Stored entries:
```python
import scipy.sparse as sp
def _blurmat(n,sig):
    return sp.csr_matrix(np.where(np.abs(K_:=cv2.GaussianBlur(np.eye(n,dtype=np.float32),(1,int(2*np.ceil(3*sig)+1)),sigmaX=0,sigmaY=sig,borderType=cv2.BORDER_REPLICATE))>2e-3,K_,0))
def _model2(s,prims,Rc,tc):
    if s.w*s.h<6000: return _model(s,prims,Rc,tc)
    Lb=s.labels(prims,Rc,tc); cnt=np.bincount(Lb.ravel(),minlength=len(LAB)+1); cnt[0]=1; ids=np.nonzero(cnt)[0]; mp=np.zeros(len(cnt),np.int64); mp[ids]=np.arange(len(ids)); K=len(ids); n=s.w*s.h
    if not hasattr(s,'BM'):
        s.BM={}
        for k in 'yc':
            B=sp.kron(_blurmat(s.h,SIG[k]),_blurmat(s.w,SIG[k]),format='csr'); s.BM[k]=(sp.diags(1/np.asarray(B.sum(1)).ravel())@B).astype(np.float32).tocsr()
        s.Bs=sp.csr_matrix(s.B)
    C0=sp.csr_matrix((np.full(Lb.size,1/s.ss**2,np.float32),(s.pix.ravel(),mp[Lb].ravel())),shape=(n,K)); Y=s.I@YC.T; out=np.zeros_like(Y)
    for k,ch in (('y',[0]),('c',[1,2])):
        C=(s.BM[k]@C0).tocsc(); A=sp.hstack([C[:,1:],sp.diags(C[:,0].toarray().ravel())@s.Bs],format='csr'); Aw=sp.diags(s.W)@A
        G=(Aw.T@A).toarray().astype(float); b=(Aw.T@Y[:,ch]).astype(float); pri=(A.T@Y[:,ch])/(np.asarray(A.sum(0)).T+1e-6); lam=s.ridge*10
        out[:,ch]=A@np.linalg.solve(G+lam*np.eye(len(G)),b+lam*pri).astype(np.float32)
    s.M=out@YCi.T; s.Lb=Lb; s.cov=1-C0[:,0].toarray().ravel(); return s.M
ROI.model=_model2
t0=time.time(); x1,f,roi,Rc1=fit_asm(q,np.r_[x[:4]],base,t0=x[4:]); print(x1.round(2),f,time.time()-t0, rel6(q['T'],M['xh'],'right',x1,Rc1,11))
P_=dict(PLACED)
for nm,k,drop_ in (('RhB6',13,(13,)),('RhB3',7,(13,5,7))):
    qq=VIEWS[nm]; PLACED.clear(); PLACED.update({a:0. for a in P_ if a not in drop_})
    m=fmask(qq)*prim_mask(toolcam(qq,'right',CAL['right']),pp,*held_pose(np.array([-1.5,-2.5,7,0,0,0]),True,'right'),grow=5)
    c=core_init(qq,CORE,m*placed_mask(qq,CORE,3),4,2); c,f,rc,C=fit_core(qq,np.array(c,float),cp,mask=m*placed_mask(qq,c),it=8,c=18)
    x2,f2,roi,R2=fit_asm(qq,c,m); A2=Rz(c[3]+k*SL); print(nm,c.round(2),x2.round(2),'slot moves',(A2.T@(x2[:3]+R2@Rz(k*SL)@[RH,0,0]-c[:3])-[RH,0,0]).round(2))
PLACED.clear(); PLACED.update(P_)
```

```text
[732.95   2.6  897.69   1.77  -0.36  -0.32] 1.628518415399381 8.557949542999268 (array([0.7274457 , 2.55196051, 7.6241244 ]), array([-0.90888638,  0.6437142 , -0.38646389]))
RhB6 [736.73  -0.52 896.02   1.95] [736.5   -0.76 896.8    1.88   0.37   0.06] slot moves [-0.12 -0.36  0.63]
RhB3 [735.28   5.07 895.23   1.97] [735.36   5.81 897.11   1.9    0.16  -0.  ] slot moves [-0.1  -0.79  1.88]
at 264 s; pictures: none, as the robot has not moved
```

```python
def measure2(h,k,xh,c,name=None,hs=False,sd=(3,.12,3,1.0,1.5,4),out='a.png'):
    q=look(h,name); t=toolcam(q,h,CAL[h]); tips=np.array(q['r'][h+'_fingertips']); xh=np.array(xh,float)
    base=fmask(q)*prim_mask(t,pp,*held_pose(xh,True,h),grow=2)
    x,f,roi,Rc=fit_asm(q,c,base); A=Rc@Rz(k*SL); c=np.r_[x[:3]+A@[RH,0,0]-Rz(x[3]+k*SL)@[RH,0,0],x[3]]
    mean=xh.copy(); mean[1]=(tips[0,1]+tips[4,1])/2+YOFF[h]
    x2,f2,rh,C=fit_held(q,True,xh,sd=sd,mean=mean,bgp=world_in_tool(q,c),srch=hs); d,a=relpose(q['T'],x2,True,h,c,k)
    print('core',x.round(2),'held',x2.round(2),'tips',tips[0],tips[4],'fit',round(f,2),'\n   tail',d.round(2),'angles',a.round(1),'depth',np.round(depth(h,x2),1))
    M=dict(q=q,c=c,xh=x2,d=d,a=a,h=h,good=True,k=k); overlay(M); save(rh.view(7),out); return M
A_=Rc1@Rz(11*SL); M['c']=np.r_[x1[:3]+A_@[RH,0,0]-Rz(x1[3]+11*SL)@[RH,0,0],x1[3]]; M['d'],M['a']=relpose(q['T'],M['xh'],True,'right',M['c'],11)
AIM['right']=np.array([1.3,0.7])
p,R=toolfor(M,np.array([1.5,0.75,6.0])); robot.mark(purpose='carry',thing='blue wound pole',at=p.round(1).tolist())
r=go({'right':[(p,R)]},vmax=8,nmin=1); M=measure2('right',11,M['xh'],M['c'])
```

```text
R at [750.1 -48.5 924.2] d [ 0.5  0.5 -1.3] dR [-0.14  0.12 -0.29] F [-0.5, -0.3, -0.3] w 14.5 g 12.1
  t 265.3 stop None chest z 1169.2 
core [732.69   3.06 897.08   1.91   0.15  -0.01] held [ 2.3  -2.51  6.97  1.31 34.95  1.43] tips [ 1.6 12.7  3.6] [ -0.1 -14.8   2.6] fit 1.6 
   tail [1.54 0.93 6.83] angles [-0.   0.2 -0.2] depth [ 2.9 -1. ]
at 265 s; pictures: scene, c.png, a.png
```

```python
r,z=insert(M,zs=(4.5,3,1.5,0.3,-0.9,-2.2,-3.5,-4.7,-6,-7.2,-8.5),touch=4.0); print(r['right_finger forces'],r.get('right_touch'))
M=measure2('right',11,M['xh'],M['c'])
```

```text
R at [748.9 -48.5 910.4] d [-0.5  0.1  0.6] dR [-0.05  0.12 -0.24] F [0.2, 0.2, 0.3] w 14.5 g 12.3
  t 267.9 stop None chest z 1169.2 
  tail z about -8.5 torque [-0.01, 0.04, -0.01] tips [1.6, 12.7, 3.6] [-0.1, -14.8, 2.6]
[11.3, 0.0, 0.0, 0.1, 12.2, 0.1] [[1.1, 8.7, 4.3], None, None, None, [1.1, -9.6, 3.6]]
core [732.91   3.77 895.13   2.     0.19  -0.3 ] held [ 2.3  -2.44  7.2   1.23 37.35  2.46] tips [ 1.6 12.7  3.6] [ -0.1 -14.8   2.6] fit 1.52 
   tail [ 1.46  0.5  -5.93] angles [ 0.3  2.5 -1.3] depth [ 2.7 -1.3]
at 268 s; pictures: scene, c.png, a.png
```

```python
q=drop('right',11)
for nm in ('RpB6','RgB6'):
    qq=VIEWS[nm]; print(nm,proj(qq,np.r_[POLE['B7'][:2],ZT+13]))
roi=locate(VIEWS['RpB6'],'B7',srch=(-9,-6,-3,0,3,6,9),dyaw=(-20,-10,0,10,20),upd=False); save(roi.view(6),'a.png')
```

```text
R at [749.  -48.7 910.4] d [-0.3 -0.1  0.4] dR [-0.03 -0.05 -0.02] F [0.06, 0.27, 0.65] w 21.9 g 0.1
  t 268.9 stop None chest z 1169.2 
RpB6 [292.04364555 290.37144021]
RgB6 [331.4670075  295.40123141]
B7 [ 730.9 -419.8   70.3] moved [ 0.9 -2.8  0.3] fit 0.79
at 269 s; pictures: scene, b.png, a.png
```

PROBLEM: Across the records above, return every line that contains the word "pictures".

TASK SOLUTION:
at 264 s; pictures: none, as the robot has not moved
at 265 s; pictures: scene, c.png, a.png
at 268 s; pictures: scene, c.png, a.png
at 269 s; pictures: scene, b.png, a.png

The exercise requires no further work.